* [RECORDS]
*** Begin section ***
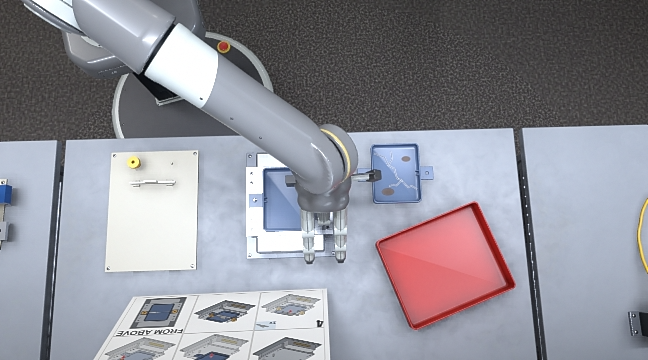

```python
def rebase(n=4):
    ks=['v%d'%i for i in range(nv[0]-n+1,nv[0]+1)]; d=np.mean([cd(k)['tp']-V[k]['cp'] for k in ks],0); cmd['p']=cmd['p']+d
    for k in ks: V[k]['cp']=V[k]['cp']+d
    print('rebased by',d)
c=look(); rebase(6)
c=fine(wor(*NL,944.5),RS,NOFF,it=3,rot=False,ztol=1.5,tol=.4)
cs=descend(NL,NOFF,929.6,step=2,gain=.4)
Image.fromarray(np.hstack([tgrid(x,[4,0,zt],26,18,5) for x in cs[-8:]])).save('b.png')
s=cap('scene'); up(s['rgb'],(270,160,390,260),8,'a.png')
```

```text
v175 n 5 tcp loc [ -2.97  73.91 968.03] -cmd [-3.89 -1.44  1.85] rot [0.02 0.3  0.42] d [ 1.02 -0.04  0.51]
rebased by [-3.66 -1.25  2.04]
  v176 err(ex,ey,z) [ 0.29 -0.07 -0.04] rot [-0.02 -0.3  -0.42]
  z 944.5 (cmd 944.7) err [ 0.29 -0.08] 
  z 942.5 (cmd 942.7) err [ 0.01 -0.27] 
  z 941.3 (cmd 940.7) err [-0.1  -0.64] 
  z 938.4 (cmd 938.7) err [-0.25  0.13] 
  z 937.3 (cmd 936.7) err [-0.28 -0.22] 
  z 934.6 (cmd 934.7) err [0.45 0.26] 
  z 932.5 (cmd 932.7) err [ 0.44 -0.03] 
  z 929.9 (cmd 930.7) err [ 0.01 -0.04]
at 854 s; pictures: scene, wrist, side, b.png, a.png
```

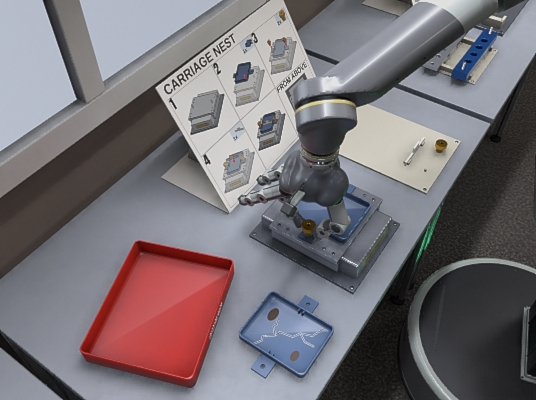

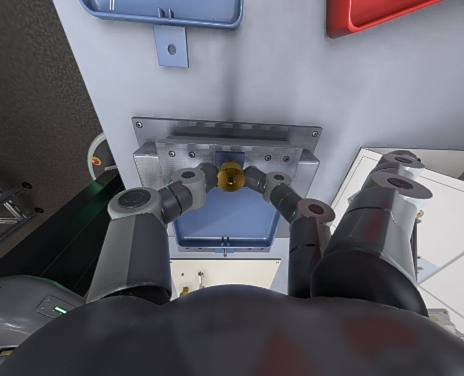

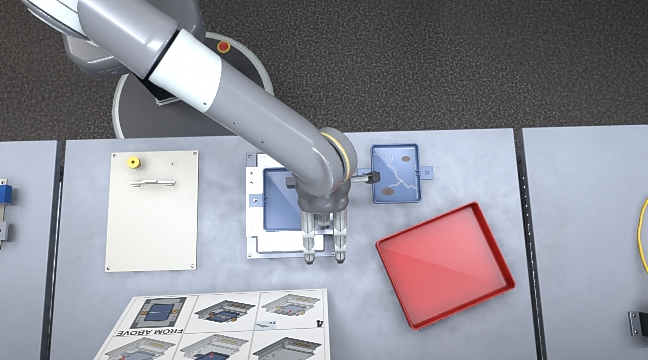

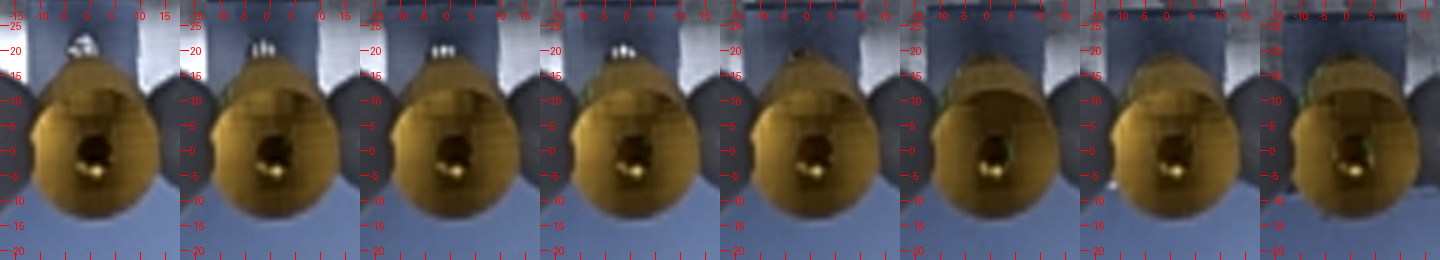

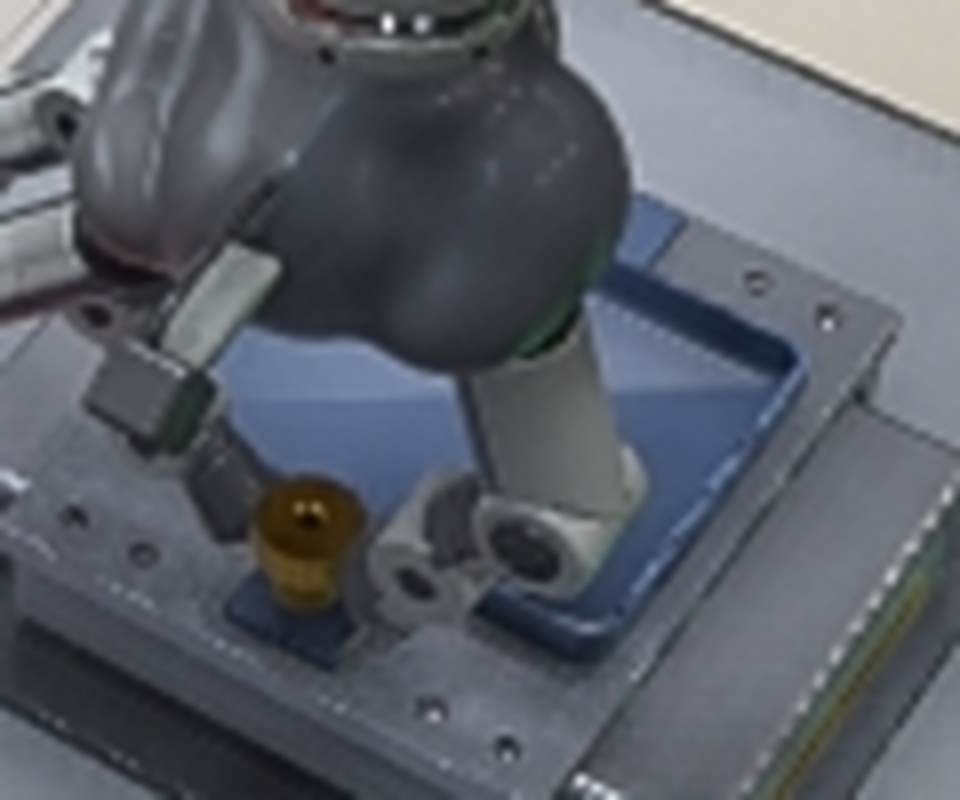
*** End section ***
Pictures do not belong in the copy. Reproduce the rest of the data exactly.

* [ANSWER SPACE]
```python
def rebase(n=4):
    ks=['v%d'%i for i in range(nv[0]-n+1,nv[0]+1)]; d=np.mean([cd(k)['tp']-V[k]['cp'] for k in ks],0); cmd['p']=cmd['p']+d
    for k in ks: V[k]['cp']=V[k]['cp']+d
    print('rebased by',d)
c=look(); rebase(6)
c=fine(wor(*NL,944.5),RS,NOFF,it=3,rot=False,ztol=1.5,tol=.4)
cs=descend(NL,NOFF,929.6,step=2,gain=.4)
Image.fromarray(np.hstack([tgrid(x,[4,0,zt],26,18,5) for x in cs[-8:]])).save('b.png')
s=cap('scene'); up(s['rgb'],(270,160,390,260),8,'a.png')
```

```text
v175 n 5 tcp loc [ -2.97  73.91 968.03] -cmd [-3.89 -1.44  1.85] rot [0.02 0.3  0.42] d [ 1.02 -0.04  0.51]
rebased by [-3.66 -1.25  2.04]
  v176 err(ex,ey,z) [ 0.29 -0.07 -0.04] rot [-0.02 -0.3  -0.42]
  z 944.5 (cmd 944.7) err [ 0.29 -0.08] 
  z 942.5 (cmd 942.7) err [ 0.01 -0.27] 
  z 941.3 (cmd 940.7) err [-0.1  -0.64] 
  z 938.4 (cmd 938.7) err [-0.25  0.13] 
  z 937.3 (cmd 936.7) err [-0.28 -0.22] 
  z 934.6 (cmd 934.7) err [0.45 0.26] 
  z 932.5 (cmd 932.7) err [ 0.44 -0.03] 
  z 929.9 (cmd 930.7) err [ 0.01 -0.04]
at 854 s; pictures: scene, wrist, side, b.png, a.png
```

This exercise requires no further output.